A university vice chancellor has defended his £230,000 salary amid accusations by a former higher education minister that institutions’ top managements are operating a “cartel”.

Bill Rammell, VC of the University of Bedfordshire, said he did “a very demanding job in a competitive market” and denied claims that soaring tuition fees were going to fund a bloated layer of managers at the expense of students and academic staff.

The average university vice chancellor salary is now £275,000 – while fees have increased from zero to £9,250 a year in two decades and are now the world’s highest for public institutions.

But Andrew Adonis, a former HE minister, said salaries for top management should be slashed across the sector to show “leadership” and to help reduce fees, which he now believes were a mistake.

He told BBC Radio 4: “The successes does not justify salaries of this level. When you say it’s only a small fraction of the money that goes from fees, it’s quite interesting what happens with top salaries: people with the top salaries always say that, but it’s just the apex.

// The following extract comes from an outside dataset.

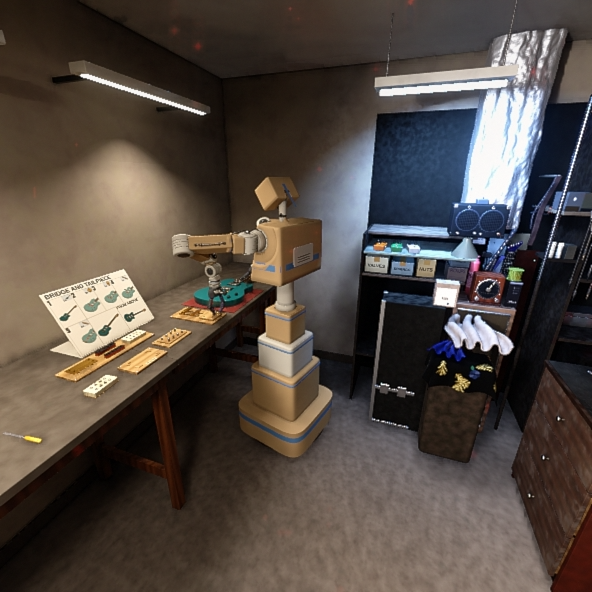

“In the University of Bath, the information I’ve been set by staff and students, who are very angry what’s happening there, there are 67 top managers in the university of Bath who earn over £100,000.”

Mr Rammell said he had frozen his pay while other staff had seen theirs frozen but argued: “Let’s not pretend that fees are driven by vice chancellors’ salaries, they’re about 0.2 per cent of a university budget. The reason fees came in was to repair the historic decades long cuts in university funding and that’s what they’ve done.”

Lord Adonis says fees and top salaries should be slashed (Getty)

He said cuts to fees would herald a return to “the days of penury” – apparently referring to universities’ budgets rather than students’ and graduates’ debt mountains.

Lord Adonis said the fact that universities had repeatedly all simultaneously and immediately increased fees to the maximum as soon as they were allowed to do so showed there was a “cartel”.

“There’s an obvious cartel operating and I’ve asked the competition and markets authority to look into it,” he said, adding that universities were “accumulating huge reserves”.

But Mr Rammell, himself also a former Labour HE minister, denied there was a cartel: “There’s not a cartel, we take our decisions independently.”

VCs now earn more than six times the average pay of their staff, according to figures from the University and College Union – with sharp rises in recent years. Salaries shot up by 10 per cent at 23 British universities in the most recent financial year, with 11 heads now on packages of more than £400,000 a year.

For comparison, the Prime Minister earns a total of £149,440 a year, a figure which is solidly within the top 1 per cent of earners.